Kinetic analysis of correct nucleotide insertion by a Y-family DNA polymerase reveals conformational changes both prior to and following phosphodiester bond formation as detected by tryptophan fluorescence

Abstract

The Sulfolobus solfataricus Y-family DNA polymerase Dpo4 is a model for translesion replication and has been used in the analysis of individual steps involved in catalysis. The role of conformational changes has not been clear. Introduction of Trp residues into the Trp-devoid wild-type protein provided fluorescence probes of these events, particularly in the case of mutants T239W and N188W. With both mutants, a rapid increase in Trp fluorescence was observed only in the case of normal base pairing (G:C), was saturable with respect to dCTP concentration, and occurred in the absence of phosphodiester bond formation. A subsequent decrease in the Trp fluorescence occurred when phosphodiester bond formation was permitted, and these rates were independent of the dCTP concentration. This step is relatively slow and is attributed to a conformational relaxation step occurring after pyrophosphate release, which was measured and shown to be fast in a separate experiment. The measured rate of release of DNA from Dpo4 was rapid and is not rate-limiting. Overall, the measurements provide a kinetic scheme for Dpo4 different than generally accepted for replicative polymerases or proposed for Dpo4 and other Y-family polymerases: the initial enzyme.DNA.dNTP complex undergoes a rapid (18 s(-1)), reversible (21 s(-1)) conformational change, followed by relatively rapid phosphodiester bond formation (11 s(-1)) and then fast release of pyrophosphate, followed by a rate-limiting relaxation of the active conformation (2 s(-1)) and then rapid DNA release, yielding an overall steady-state kcat of <1 s(-1).

FIGURE 1.

Model of Trp residues mutated within a Dpo4 ternary structures.
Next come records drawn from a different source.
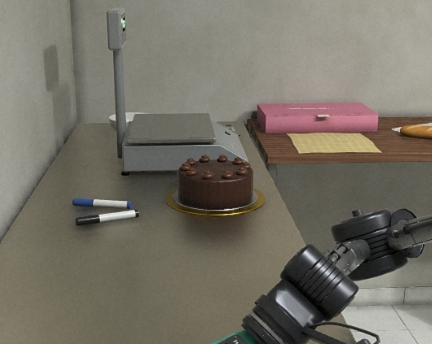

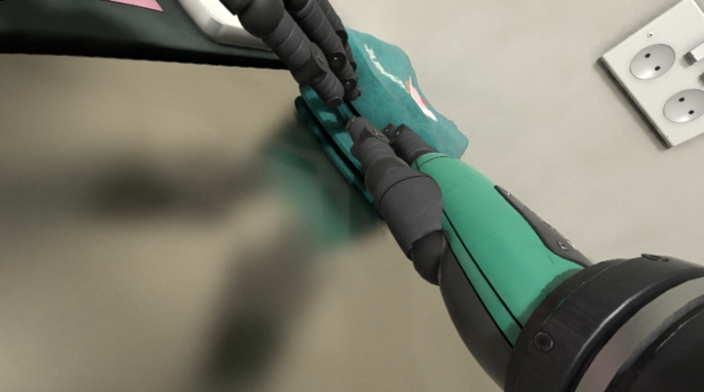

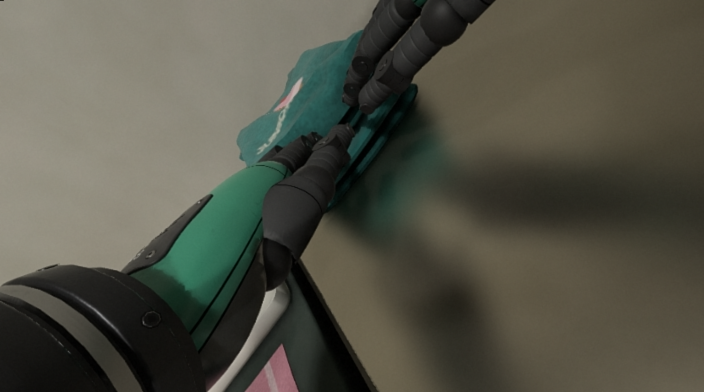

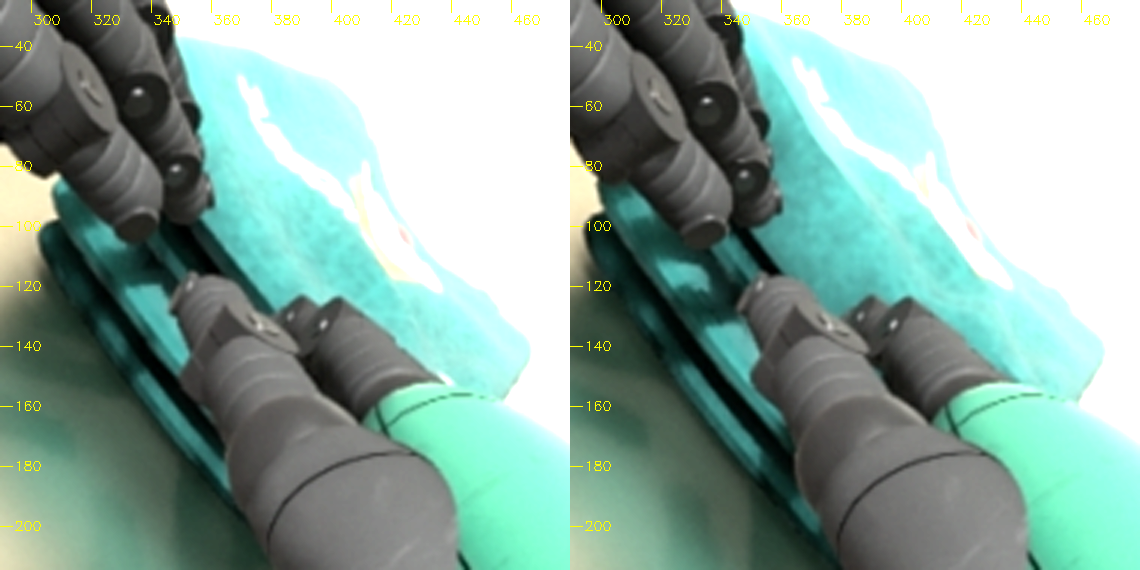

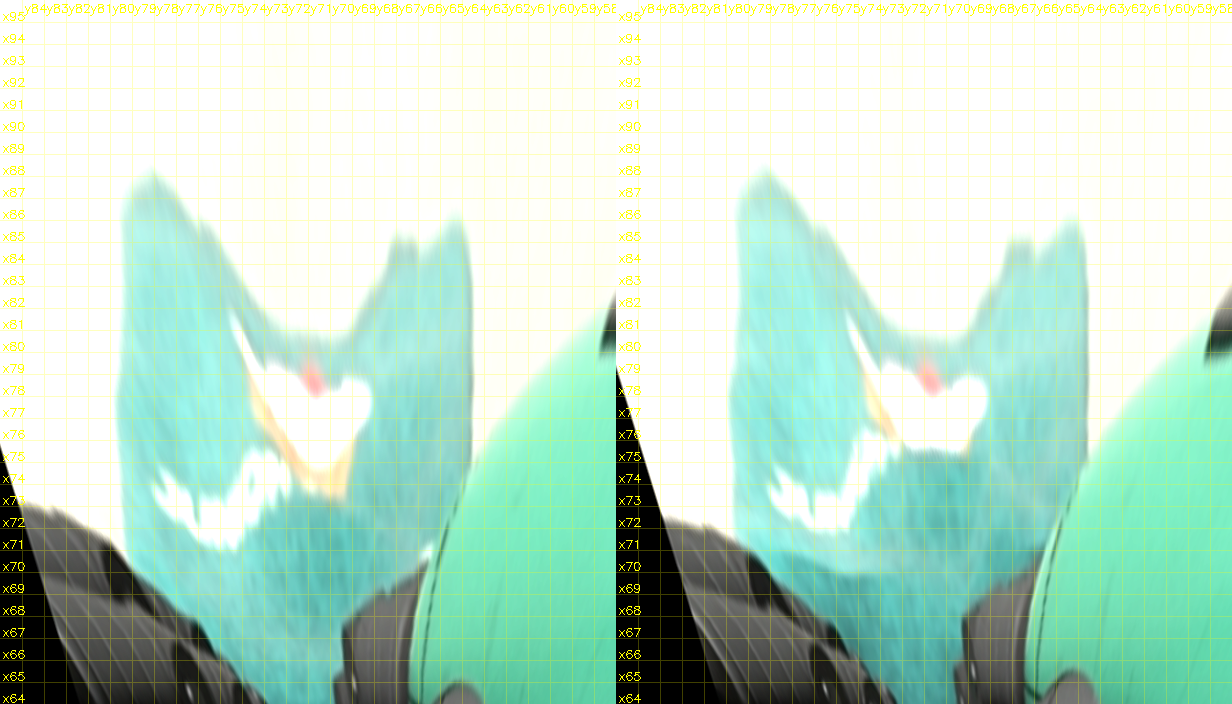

Adapted from PDB code 2ASD (14). A, Trp modeled into Dpo4 at residue 188; color scheme: Trp (green), Dpo4 (gray), DNA (yellow), and the incoming dCTP (blue). B, Trp modeled into Dpo4 at residue 239 (same color scheme as in A).

FIGURE 2.

Steady-state fluorescence spectra of substrate binding to Dpo4-Trp mutants. A, spectra of 1 μm Dpo4 T239W before (black trace) and after (blue trace) addition of 1 μm DNA_G was added, respectively. B and C, same as in A but with Dpo4 N188W (B) and Dpo4 Y12W (C), respectively. D, free Trp control. Spectra were obtained after adding 500 μm of each dNTP separately to 1 μm free Trp: dATP (red), dTTP (green), dCTP (blue), dGTP (brown), and no dNTP (black). E, same as in part D, except 1 μm free Trp was replaced by a 1 μm Dpo4 T239W·DNA_G complex.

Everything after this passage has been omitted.